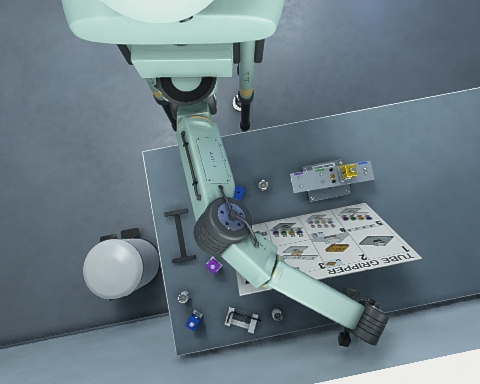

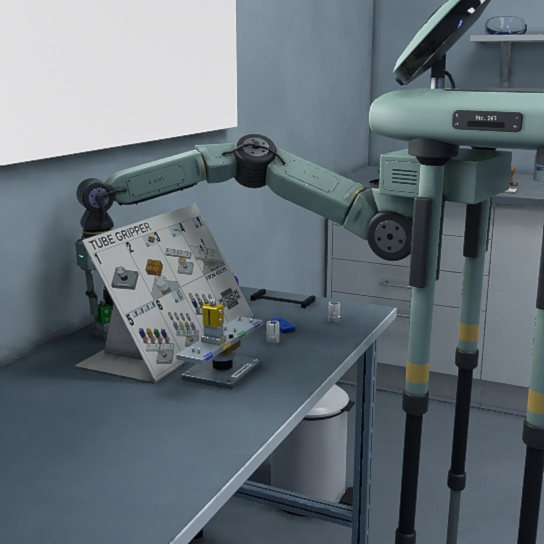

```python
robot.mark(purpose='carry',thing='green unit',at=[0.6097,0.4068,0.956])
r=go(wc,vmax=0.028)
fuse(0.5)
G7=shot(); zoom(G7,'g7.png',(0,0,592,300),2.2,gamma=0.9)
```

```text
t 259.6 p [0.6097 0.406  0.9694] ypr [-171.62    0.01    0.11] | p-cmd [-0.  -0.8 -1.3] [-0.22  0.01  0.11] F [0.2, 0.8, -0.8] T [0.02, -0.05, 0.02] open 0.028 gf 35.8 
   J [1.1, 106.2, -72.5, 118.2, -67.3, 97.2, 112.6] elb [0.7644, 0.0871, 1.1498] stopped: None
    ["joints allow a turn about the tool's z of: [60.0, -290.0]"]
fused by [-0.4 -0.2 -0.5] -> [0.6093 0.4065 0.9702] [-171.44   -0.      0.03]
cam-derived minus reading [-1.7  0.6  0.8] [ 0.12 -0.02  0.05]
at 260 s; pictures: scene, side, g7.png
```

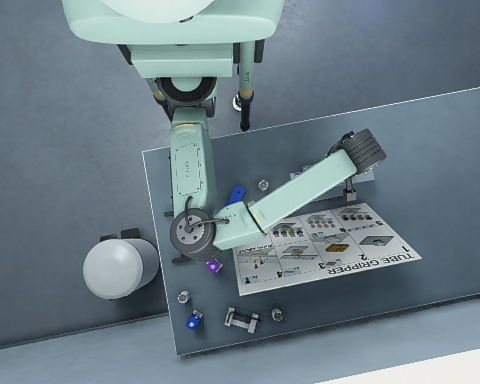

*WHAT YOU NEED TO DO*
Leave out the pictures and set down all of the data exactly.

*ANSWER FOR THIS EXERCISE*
```python
robot.mark(purpose='carry',thing='green unit',at=[0.6097,0.4068,0.956])
r=go(wc,vmax=0.028)
fuse(0.5)
G7=shot(); zoom(G7,'g7.png',(0,0,592,300),2.2,gamma=0.9)
```

```text
t 259.6 p [0.6097 0.406  0.9694] ypr [-171.62    0.01    0.11] | p-cmd [-0.  -0.8 -1.3] [-0.22  0.01  0.11] F [0.2, 0.8, -0.8] T [0.02, -0.05, 0.02] open 0.028 gf 35.8 
   J [1.1, 106.2, -72.5, 118.2, -67.3, 97.2, 112.6] elb [0.7644, 0.0871, 1.1498] stopped: None
    ["joints allow a turn about the tool's z of: [60.0, -290.0]"]
fused by [-0.4 -0.2 -0.5] -> [0.6093 0.4065 0.9702] [-171.44   -0.      0.03]
cam-derived minus reading [-1.7  0.6  0.8] [ 0.12 -0.02  0.05]
at 260 s; pictures: scene, side, g7.png
```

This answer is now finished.